These empty ships should be carrying Christmas over to the West. All
retailers will have already ordered their stock for the festive season
long ago. With more than 92 per cent of all goods coming into the UK by
sea, much of it should be on its way here if it is going to make it to
the shelves before Christmas.









Lights from the fleet of ships illuminate the night-time horizon





But retailers are running on very low stock levels, not only because
they expect consumer spending to be down, but also because they simply
do not have the same levels of credit that they had in the past and so
are unable to keep big stockpiles.





Stopford explains: 'Globalisation and shipping go hand in hand.
Worldwide, we ship about 8.2 billion tons of cargo a year. That's more
than one ton per person and probably two to three tons for richer
people like us in the West. If the total goes down by five per cent or
so, that's a lot of cargo that isn't moving.'





The knock-on effect of so many ships sitting idle rather than moving
consumer goods between Asia and Europe could become apparent in Britain
in the months ahead.





'We will find out at Christmas whether there are enough PlayStations in
the shops or not. There will certainly be fewer goods coming in to
Britain during the run-up to Christmas.'





Three thousand miles north-east of the ghost fleet of Johor, the
shipbuilding capital of the world rocks to an unpunctuated chorus of
hammer-guns blasting rivets the size of dustbin lids into shining steel
panels that are then lowered onto the decks of massive new vessels.

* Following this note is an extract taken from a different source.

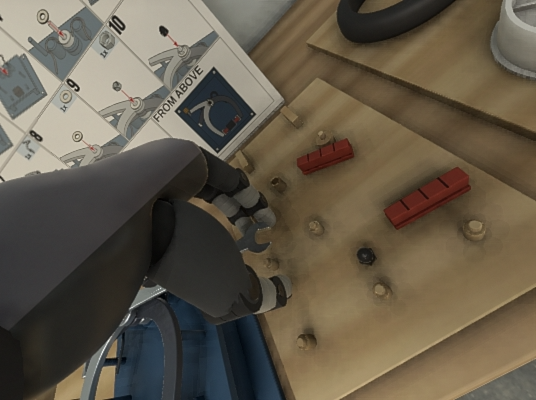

As the shipping industry teeters on the brink of collapse, the activity
at boatyards like Mokpo and Ulsan in South Korea all looks like a sick
joke. But the workers in these bustling shipyards, who teem around
giant tankers and mega-vessels the length of several football pitches
and capable of carrying 10,000 or more containers each, have no choice;
they are trapped in a cruel time warp.


There have hardly been any new orders. In 2011 the shipyards will simply run out of ships to build





A decade ago, South Korean President Kim Dae-jung (who died last month)
issued a decree to his industrial captains: he wished to make his
nation the market leader in shipbuilding. He knew the market
intimately. Before entering politics, he studied economics and worked
for a Japanese-owned freight-shipping business. Within a few years he
was heading his own business, starting out with a fleet of nine ships.





Thus, by 2004, Kim Dae-jung's presidential vision was made real. His
country's low-cost yards were winning 40 per cent of world orders, with
Japan second with 24 per cent and China way behind on 14 per cent.

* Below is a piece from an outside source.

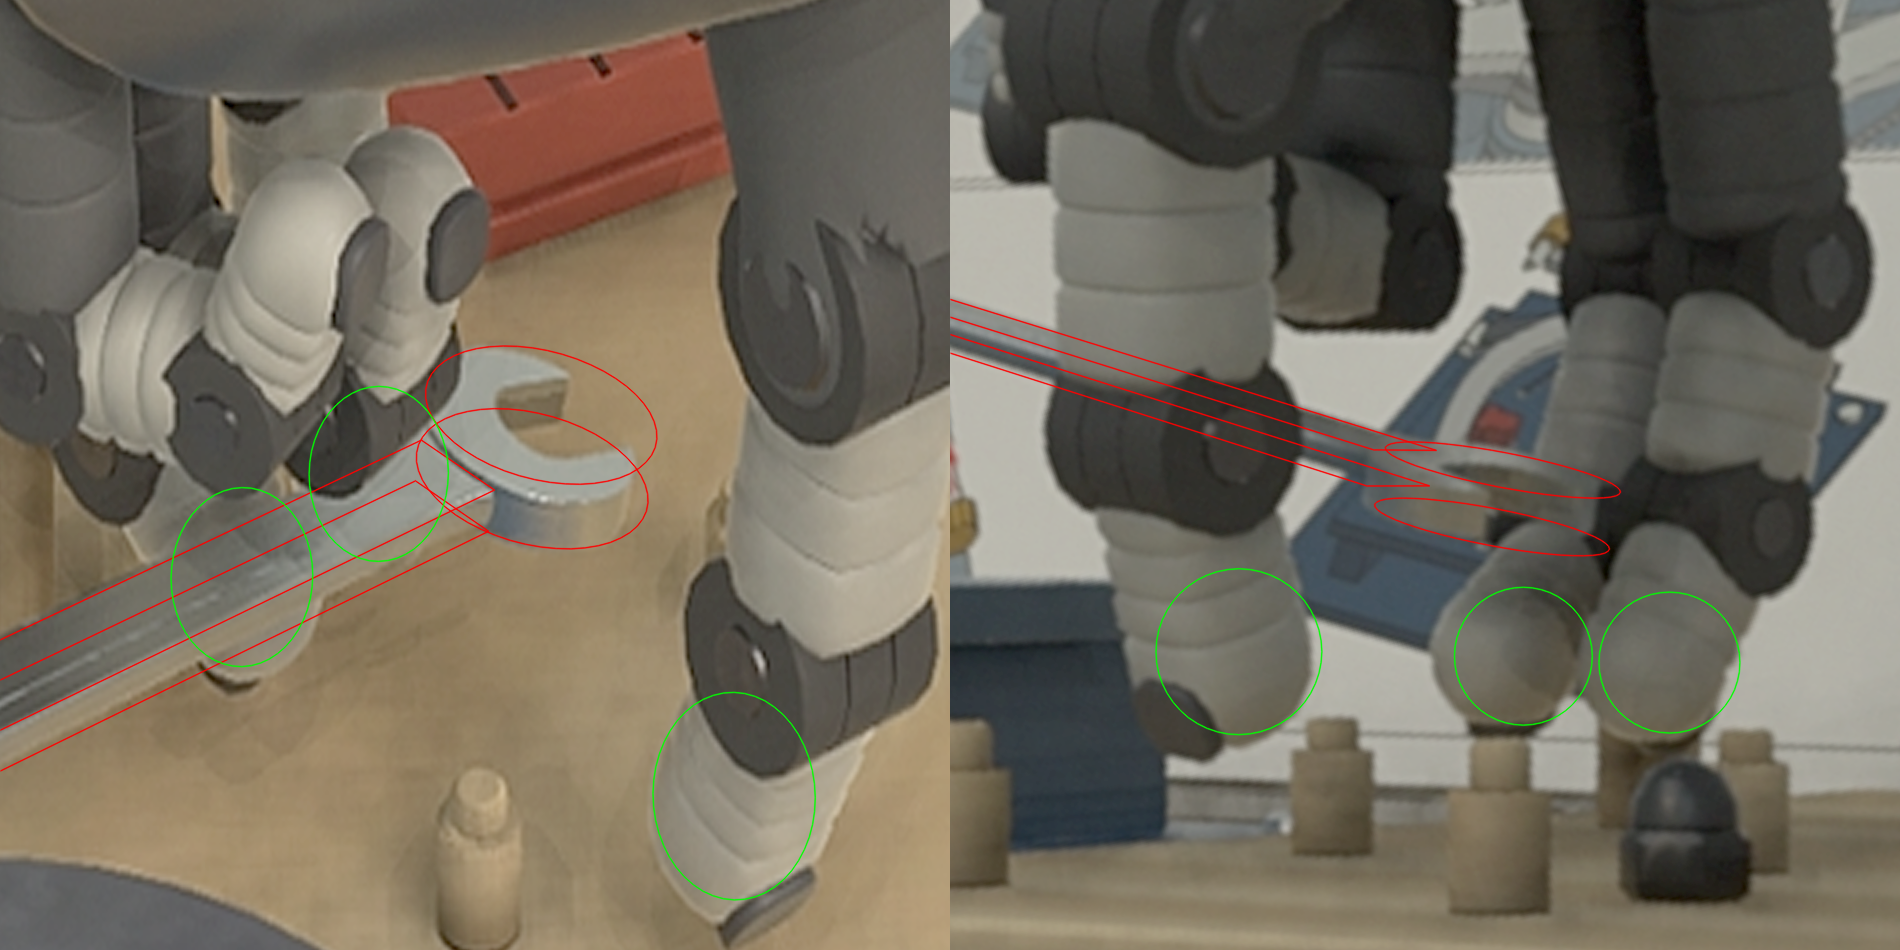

But shipbuilding is a horrendously hard market to plan. There is a
three-year lag between the placing of an order and the delivery of a
ship. With contracts signed, down-payments made and work under way,
stopping work on a new ship is the economic equivalent of trying to
change direction in an ocean liner travelling at full speed towards an
iceberg.





Thus the labours of today's Korean shipbuilders merely represent the
completion of contracts ordered in the fat years of 2006 and 2007.
Those ships will now sail out into a global economy that no longer
wants them.





Maersk announced last week that it was renegotiating terms and prices
with Asian shipyards for 39 ordered tankers and gas carriers. One of
the company's executives, Kristian Morch, said the shipping industry
was in uncharted waters.





As he told the global shipping newspaper Lloyd's List only last week:
'You have a contraction of oil demand, you have a falling world economy
and you have a contraction of financing capabilities - and at the same
time as a lot of new ships are being delivered.'





Demand peaked in 2005 when, with surplus tonnage worldwide standing at
just 0.7 per cent, ship owners raced to order, fearing docks and berths
at major shipyards would soon be fully booked. That spell of 'panic
buying' has heightened today's alarming mismatch between supply and
demand.





Keith Wallis, East Asia editor of Lloyd's List, says, 'There was an
ordering frenzy on all types of vessel, particularly container ships,
because of the booming trade between Asia and Europe and the United
States. It was fuelled in particular by consumer demand in the UK,
Europe and North America, as well as the demand for raw materials from
China.'





Orders for most existing ships to be delivered within the next six to
nine months would be honoured, he predicted, and the ships would go
into service at the expense of older vessels in the fleet, which would
be scrapped or end up anchored off places like southern Malaysia.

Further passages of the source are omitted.